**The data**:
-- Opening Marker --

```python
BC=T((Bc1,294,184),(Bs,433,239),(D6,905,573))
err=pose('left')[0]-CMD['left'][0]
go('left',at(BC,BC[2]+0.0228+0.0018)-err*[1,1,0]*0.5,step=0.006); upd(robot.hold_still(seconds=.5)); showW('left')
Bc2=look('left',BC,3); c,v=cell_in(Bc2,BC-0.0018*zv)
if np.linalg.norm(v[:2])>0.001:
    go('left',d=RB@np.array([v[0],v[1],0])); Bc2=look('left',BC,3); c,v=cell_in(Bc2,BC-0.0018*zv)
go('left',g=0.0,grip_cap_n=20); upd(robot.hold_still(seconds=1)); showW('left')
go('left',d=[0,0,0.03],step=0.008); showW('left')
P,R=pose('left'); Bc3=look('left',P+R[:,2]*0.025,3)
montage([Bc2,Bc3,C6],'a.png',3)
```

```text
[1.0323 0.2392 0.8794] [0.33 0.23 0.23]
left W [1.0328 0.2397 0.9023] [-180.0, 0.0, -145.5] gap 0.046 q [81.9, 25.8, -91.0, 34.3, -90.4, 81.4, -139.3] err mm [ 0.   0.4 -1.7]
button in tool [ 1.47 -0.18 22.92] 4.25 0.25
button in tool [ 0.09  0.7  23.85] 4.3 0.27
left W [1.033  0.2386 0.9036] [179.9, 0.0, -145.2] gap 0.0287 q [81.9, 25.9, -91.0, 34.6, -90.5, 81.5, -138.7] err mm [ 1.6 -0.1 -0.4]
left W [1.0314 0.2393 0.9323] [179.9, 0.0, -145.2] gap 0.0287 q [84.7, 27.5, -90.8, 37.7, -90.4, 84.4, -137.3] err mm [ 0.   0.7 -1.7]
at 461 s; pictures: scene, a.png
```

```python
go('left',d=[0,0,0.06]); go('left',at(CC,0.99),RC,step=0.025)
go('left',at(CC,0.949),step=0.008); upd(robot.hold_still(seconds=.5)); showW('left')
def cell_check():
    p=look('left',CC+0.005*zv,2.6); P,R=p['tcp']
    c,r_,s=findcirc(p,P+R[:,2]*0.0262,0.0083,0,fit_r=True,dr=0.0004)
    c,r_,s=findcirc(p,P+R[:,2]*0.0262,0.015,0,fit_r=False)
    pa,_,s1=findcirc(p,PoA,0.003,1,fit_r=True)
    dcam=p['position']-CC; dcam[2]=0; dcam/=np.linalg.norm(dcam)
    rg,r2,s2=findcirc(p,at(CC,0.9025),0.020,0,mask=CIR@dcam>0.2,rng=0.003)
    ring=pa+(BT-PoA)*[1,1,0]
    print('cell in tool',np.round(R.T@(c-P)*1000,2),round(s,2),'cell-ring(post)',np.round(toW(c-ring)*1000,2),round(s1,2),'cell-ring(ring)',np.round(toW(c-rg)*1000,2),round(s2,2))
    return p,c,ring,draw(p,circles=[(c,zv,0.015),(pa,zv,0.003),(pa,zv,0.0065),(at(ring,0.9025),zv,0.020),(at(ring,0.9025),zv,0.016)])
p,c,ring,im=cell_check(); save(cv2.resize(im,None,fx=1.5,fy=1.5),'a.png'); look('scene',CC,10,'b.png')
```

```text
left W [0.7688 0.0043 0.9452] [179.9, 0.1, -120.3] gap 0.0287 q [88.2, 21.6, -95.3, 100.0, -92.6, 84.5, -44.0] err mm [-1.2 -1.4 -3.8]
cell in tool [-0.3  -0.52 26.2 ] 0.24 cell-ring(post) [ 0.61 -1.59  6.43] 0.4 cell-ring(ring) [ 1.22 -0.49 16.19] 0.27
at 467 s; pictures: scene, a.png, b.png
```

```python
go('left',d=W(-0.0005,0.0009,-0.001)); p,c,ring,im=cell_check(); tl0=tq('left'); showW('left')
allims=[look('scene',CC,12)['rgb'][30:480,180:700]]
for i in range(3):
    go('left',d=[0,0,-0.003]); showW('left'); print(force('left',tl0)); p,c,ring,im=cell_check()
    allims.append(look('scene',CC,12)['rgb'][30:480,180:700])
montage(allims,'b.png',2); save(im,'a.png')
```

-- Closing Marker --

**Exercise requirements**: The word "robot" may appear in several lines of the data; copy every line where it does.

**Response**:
go('left',at(BC,BC[2]+0.0228+0.0018)-err*[1,1,0]*0.5,step=0.006); upd(robot.hold_still(seconds=.5)); showW('left')
go('left',g=0.0,grip_cap_n=20); upd(robot.hold_still(seconds=1)); showW('left')
go('left',at(CC,0.949),step=0.008); upd(robot.hold_still(seconds=.5)); showW('left')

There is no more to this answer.